Rank preservation of Hankel matrix by adding constrained sample

We denote $$ P = \pmatrix{ x_1&x_2&x_3\\ x_2 & x_3 & x_4\\ x_3 & x_4 & x_5}, \quad a = \pmatrix{x_0\\x_1\\x_2}, \quad b = \pmatrix{x_4\\x_5\\y}. $$ In the case that $P$ is invertible, $H_1$ would have full rank for all $y$, so suppose that this is not the case. From the fact that $H_0 = [a \ \ P]$ has full rank, we see that $P$ must have rank $2$.

Write $b$ in the form $b(y) = b_0 + ye_3$, where $e_3 = (0,0,1)$. Our goal is to show that there exists a value of $y$ for which $[P\ \ b(y)]$ has rank greater than $P$, which is to say that the line parameterized by $b(y)$ does not intersect the plane spanned by the columns of $P$.

Suppose for contradiction that this is not the case. Then it must hold that the line $b(y)$ is parallel to to the plane spanned by the columns of $P$. That is, there exists a vector $v$ for which $Pv = e_3$. Let $w$ denote a non-zero solution to $Pw = 0$; one exists because $P$ is not invertible. Because $P$ is symmetric, $w$ must be orthogonal to $Pv$ for all $v$, which means that we must have $e_3^Tw = 0$. In other words, there is a non-zero vector $w = (w_1,w_2,0)$ for which $$ Pw = 0 \implies w_1 \pmatrix{x_1\\x_2\\x_3} = -w_2 \pmatrix{x_2\\x_3\\x_4}. $$ If neither column is zero, then let $\alpha = -w_1/w_2$. We have $$ P = x_1 \cdot \pmatrix{1 & \alpha & \alpha^2\\ \alpha & \alpha^2 & \alpha^3\\ \alpha^2 & \alpha^3 & \alpha^4} + \pmatrix{0&0&0\\0&0&0\\0&0&x_5-x_1\alpha^4}. $$ Because $P$ has rank $2$, the second matrix in this sum can't be zero. So, $x_5 \neq \alpha x_4$, since $\alpha x_4 = x_1 \alpha^3$. This means that $(x_4,x_5)$ is not a multiple of $(1,\alpha)$, which means that $Pv = b_0$ has no solution. This means that taking $y = 0$ gives us the desired outcome. (In fact, because the line is parallel to the column space, taking any $y$ yields the desired outcome).

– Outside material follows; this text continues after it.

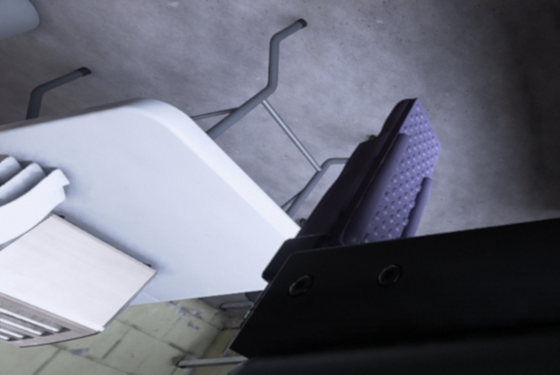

If the first column is zero, then we have $x_1 = x_2 = x_3 = 0$, but we must have $x_4 \neq 0$ since the rank of $P$ is greater than $1$. However, this means that reversing the columns of $H_1$ gives us a triangular matrix, which means that $H_1$ is invertible for all $y$.

If the second column is zero, something similar happens (where we note that this time, we must have $x_1 = 0$). Again, $H_1$ has full rank for all $y$.


Suppose the contrary that $\operatorname{rank}(H_1)\le2$ for all $y\in[-1,1]$. Let $S$ be the square submatrix consisting of the first three columns of $H_1$. Then $S$ must be singular. Since it is also comprised of the last three columns of $H_0$, we have $3=\operatorname{rank}(H_0)\le\operatorname{rank}(S)+1\le\operatorname{rank}(H_1)+1\le3$. Therefore $\operatorname{rank}(S)=\operatorname{rank}(H_1)=2$.

It follows that $\operatorname{span}\{(x_4,x_5,y)^T: y\in[-1,1]\}$ must lie inside the column space of $S$. In particular, both $(x_4,x_5,0)^T$ and $(0,0,1)^T$ lie inside the column space of $S$. Therefore the augmented matrix $$ A=\begin{bmatrix} x_1 & x_2 & x_3 & x_4 & 0\\ x_2 & x_3 & x_4 & x_5 & 0\\ x_3 & x_4 & x_5 & 0 & 1 \end{bmatrix} $$ has rank $2$. By elementary column operations, we can reduce $A$ to $$ B=\begin{bmatrix} x_1 & x_2 & x_3 & x_4 & 0\\ x_2 & x_3 & x_4 & x_5 & 0\\ 0 & 0 & 0 & 0 & 1 \end{bmatrix}. $$ Hence $\operatorname{rank}(B)=2$ too and the first two rows of $B$ must be linearly dependent. It follows that the last two rows of $H_0$ are also linearly dependent. Now we arrive at a contradiction because $H_0$ has full row rank. Thus we conclude that $H_1$ must have full row rank for some $y\in[-1,1]$.